Bei fast jeder Malware geht es heute ums Geldverdienen. Cyberkriminelle haben dazu fantasiereiche Methoden entwickelt. Allerdings müssen bei ihnen viele Einzelfaktoren nacheinander zusammenspielen, damit der kriminelle Gesamtprozess funktioniert. Jeder einzelne Arbeitsschritt bietet uns eine Gelegenheit, die Pläne der Kriminellen zu durchkreuzen.

Im ersten Schritt suchen die Cyberkriminellen Opfer. Arglose Benutzer in ihre Netze zu locken und Computer für kriminelle Zwecke zu missbrauchen, gelingt ihnen dabei meist mit den folgenden sechs Methoden:

  1. Spam: Durch E-Mail-Spam war es erstmalig möglich, mit Malware direkt Geld zu verdienen. Und das Geschäft mit fragwürdigen Tabletten, gefälschten Uhren und heiratswilligen Russinnen floriert nach wie vor. Zwar ist das Spamvolumen insgesamt zurückgegangen. Doch noch immer senden Spammer täglich Milliarden von Nachrichten in der Hoffnung, dass ein kleiner Prozentsatz die Spamfilter überwinden und einige Empfänger zum Kauf verlocken kann. Im Anhang von E-Mails kommt außerdem nach wie vor Malware ins Haus, auch wenn der größte Teil der Schadprogramme heute im Web liegt.
  2. Phishing: Angreifer verwenden E-Mails nicht nur, um per Spam Produkte und Dienstleistungen anzupreisen. Sie führen damit auch Phishing-Angriffe durch. Ihre E-Mails täuschen vor, von Ihrer Bank oder Ihrem E-Mail-Dienstanbieter zu stammen. Das soll Sie dazu bringen, arglos Ihre Zugangsdaten einzugeben. Auf ähnliche Weise bereiten sie auch Angriffe auf unternehmensinterne Dienste vor.
  3. Soziale Medien: Viele Spammer sind inzwischen von E-Mails auf Spam-Nachrichten in sozialen Medien umgestiegen. Hat ein scheinbarer Freund oder Kollege einen Link gepostet, klicken die Nutzer in Netzwerken wie Facebook oder Twitter sorgloser darauf als sonst.
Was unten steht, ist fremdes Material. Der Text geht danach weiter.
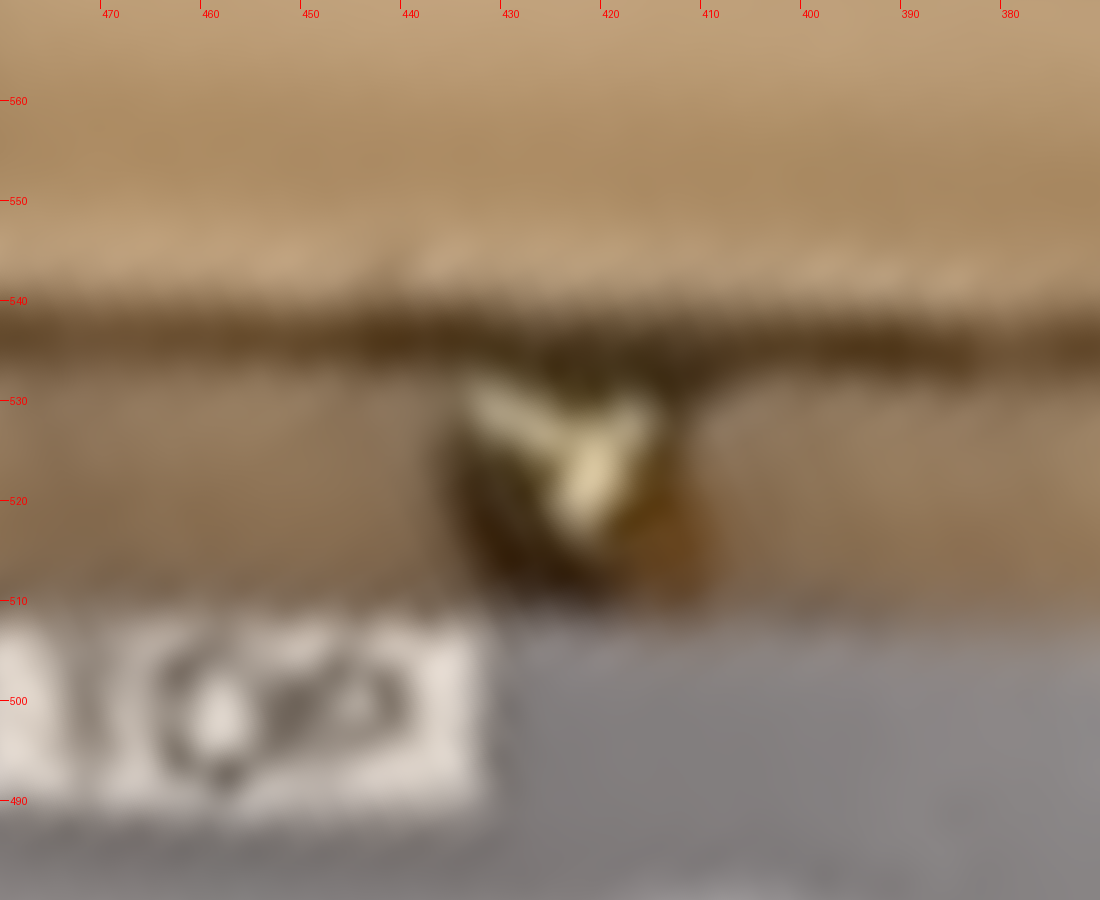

Auch Sensationsberichte und beliebte Funktionen verleiten neugierige Benutzer dazu, auf unsichere Links zu klicken.
  4. Blackhat SEO: Betrüger versuchen außerdem, die Suchergebnisse bei Google und Bing zu beeinflussen, was man als Blackhat SEO oder SEO Poisoning bezeichnet. Ziel ist es, die Suchergebnisse bei beliebten Themen so zu manipulieren, dass Treffer auf den ersten Suchergebnisseiten zu gefährlichen Webseiten mit Exploits, Malware oder Phishing führen. Weitere Informationen zum Thema SEO Poisoning finden Sie in unserem Fachbeitrag aus den SophosLabs.
  5. Drive-by-Downloads: Viele Nutzer infizieren sich schon beim Aufruf einer Webseite, wenn diese bekannte Exploits als „Drive-by-Downloads“ enthält. Die SophosLabs spüren jeden Tag 30.000 neue Seiten im Web auf, die arglose Surfer mit Schadcode bombardieren. Sie wollen damit Schwachstellen in Betriebssystemen, Browsern, Plug-ins und Anwendungen ausbeuten.
  6. Malware: Auch Würmer, Viren und andere Malware-Dateien sind noch immer zahlreich im Umlauf. Sie sind heute zwar seltener als noch vor zehn Jahren, doch zur Infektion ungeschützter Systeme und um Computer zu missbrauchen bleiben Sie für die Täter ein wichtiges Mittel.